Cooper inhaled deeply. He was trying to detect the presence of other smells in the cellar that shouldn’t be there. No stink of petrol, thank goodness. So at least Maurice Wharton hadn’t kept a motorbike down here. But his brain was running along another track. He was thinking of the temperature control. That cool twelve degrees Celsius.

‘Carol, what is the temperature inside your fridge?’

Villiers looked startled. ‘A fridge should be about three degrees Celsius. Anything higher and you have the risk of bacteria. Anything lower and food starts to freeze.’

‘I didn’t know that,’ said Cooper.

‘Don’t worry. Food probably doesn’t stay long enough in your fridge for it to matter.’

Cooper nodded thoughtfully. Twelve degrees was too warm, then. Too high a temperature to preserve anything for very long. There would definitely be a smell by now.

‘What are you thinking, Ben?’ asked Villiers, watching the expression on his face.

‘Oh, nothing important,’ he said. ‘I was just wondering about the deterioration in the quality of the beer down here.’

‘Ben, that wasn’t what you were thinking at all,’ said Villiers.

He liked the way Carol understood him. She never seemed to read the wrong messages as Diane Fry so often used to do when they worked together.

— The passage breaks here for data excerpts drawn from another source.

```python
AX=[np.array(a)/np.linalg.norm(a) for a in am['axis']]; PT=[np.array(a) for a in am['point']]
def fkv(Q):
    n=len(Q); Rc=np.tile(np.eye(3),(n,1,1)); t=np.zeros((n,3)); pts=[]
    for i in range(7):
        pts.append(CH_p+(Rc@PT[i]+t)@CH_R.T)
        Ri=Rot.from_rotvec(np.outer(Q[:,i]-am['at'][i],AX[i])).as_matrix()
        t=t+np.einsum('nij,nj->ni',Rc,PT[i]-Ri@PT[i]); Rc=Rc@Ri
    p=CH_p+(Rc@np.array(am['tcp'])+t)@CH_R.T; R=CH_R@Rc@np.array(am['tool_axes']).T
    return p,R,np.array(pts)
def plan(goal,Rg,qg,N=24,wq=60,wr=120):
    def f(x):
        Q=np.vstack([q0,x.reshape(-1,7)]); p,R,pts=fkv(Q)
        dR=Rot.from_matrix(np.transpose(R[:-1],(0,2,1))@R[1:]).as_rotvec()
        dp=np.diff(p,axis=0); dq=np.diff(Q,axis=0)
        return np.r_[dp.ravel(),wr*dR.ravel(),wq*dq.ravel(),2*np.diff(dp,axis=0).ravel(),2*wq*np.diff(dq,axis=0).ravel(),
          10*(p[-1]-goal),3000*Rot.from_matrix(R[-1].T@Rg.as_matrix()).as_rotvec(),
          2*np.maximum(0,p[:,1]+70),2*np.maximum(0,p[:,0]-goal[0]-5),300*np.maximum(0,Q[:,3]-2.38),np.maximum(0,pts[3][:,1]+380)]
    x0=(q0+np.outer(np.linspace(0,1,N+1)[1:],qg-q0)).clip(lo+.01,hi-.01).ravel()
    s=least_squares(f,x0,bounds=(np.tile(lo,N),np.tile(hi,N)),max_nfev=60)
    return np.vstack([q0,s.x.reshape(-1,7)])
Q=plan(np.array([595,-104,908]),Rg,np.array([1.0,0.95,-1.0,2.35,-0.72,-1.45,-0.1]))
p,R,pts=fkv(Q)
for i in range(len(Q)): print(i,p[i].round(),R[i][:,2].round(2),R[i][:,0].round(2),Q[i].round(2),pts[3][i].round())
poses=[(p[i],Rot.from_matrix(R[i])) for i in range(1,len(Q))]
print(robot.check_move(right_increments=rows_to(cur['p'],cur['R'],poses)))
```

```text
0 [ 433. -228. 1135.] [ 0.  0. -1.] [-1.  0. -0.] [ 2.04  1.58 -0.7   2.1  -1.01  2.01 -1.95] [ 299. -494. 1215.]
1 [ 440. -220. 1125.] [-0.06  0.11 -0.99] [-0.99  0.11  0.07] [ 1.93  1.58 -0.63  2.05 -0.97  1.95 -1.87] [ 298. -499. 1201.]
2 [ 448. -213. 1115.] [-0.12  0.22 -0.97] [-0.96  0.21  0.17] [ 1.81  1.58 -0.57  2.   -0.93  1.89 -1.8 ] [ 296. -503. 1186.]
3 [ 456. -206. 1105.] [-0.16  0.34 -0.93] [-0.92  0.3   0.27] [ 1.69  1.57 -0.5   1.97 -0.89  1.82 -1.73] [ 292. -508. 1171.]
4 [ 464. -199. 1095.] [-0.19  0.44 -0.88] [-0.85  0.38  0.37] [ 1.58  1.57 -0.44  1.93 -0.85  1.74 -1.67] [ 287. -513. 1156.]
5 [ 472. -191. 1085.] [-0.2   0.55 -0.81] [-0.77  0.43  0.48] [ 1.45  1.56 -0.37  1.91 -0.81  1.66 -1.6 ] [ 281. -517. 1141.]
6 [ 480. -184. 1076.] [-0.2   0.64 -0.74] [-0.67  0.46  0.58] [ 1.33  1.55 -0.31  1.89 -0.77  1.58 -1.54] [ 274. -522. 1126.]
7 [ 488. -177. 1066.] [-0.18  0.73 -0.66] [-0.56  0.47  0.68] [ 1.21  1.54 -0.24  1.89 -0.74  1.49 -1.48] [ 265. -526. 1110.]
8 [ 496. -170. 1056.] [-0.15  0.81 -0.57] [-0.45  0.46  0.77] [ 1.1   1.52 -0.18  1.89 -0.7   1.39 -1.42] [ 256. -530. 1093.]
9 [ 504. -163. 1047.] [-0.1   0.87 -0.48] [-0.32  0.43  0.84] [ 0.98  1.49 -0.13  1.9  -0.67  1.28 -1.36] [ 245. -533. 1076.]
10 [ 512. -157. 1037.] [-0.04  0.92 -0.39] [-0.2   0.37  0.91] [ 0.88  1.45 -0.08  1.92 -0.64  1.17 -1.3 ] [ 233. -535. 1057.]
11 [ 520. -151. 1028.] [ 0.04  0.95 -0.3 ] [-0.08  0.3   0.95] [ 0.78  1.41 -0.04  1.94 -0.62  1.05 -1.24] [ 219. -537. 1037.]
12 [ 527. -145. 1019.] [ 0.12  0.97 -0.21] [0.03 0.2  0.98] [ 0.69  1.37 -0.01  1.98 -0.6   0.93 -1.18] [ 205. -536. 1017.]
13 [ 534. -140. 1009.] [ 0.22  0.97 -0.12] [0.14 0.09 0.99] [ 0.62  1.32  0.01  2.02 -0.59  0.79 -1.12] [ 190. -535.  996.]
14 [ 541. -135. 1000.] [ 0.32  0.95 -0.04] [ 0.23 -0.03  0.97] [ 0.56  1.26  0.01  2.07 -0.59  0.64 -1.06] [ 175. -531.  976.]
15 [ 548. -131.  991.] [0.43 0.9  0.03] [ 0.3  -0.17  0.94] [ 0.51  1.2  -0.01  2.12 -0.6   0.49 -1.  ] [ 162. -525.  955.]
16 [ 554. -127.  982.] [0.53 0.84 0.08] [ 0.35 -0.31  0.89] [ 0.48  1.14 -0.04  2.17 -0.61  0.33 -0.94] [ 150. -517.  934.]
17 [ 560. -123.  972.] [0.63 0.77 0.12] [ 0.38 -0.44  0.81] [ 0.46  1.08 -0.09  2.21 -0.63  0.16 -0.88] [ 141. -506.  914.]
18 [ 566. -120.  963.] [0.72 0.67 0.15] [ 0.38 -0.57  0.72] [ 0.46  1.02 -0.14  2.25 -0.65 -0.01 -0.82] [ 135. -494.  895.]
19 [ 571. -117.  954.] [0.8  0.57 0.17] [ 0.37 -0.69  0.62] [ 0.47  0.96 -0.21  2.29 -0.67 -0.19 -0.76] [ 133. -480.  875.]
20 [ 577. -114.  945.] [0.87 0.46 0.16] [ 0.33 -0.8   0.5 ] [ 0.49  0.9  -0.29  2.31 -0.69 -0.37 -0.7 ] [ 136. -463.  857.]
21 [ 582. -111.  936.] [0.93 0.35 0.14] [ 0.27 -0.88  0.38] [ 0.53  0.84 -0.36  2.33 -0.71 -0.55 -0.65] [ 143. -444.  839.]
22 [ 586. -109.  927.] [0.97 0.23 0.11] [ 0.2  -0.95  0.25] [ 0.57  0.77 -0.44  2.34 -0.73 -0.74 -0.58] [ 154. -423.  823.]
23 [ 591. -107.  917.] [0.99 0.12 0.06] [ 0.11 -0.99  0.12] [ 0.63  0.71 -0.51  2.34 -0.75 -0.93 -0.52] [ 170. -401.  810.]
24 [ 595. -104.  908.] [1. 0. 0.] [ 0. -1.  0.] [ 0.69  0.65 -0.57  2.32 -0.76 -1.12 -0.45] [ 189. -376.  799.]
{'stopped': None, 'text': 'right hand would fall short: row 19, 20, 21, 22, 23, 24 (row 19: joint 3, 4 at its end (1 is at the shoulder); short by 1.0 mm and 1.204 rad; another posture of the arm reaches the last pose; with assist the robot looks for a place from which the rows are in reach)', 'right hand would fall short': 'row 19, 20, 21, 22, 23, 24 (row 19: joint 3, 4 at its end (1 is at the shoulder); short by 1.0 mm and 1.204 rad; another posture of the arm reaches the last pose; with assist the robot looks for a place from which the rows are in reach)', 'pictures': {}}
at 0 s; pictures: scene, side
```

‘No,’ said Cooper. ‘You’re right.’

In fact, the memory that had been eluding him had just come back exactly as he’d hoped, in a moment when he wasn’t even trying to remember it. He’d recalled a look from Betty Wheatcroft, the slightly dotty old woman, the former teacher who’d been so disappointed at his lack of knowledge, the way teachers in his childhood always had been.

‘No, actually,’ he said, ‘I wasn’t thinking about that at all. I was thinking about the ninth circle of hell.’

Diane Fry took Henry Pearson into the little office she’d been given. She felt a bit embarrassed by it, because it was so clearly makeshift. None of the furniture even pretended to match, and the walls showed unfaded patches where the previous occupant had taken down his charts and year planners.

She promised herself she would have a better office one day. And it wouldn’t be too long now, either.

But Pearson didn’t seem to notice, or care, what sort of room he was in. He sat in the only available chair, declined tea or coffee, but accepted a glass of water.

He’d brought his briefcase with him, no doubt containing those files Fry had seen him carrying so importantly on the TV news. When he placed it on the desk, her heart sank. She hoped he wasn’t about to whip out a file and start trying to win her over to his case. His obsessive earnestness reminded her of UFO nuts, conspiracy theorists and other cranks she’d encountered. Mostly harmless, but not the sort of person you’d want to get cornered by at a party.

Instead, he produced his leather-bound writing pad, opened it and placed a pen next to it before giving her his attention.

‘First of all,’ she said, ‘I realise that some of my questions will have been asked before.’

‘Many times, I’m sure,’ said Pearson. ‘The same questions have been asked over and over until I know them by heart. It was a surprise to me at first, the way the police work. But I’m accustomed to it now. Hardened would perhaps be a better word.’

‘I understand.’

His grey hair was smoothed neatly back, and his eyes regarded her sharply. She remembered how, when he’d arrived in Edendale earlier in the week, he’d studied each officer he met, as if hoping to see something in them that he hadn’t yet found.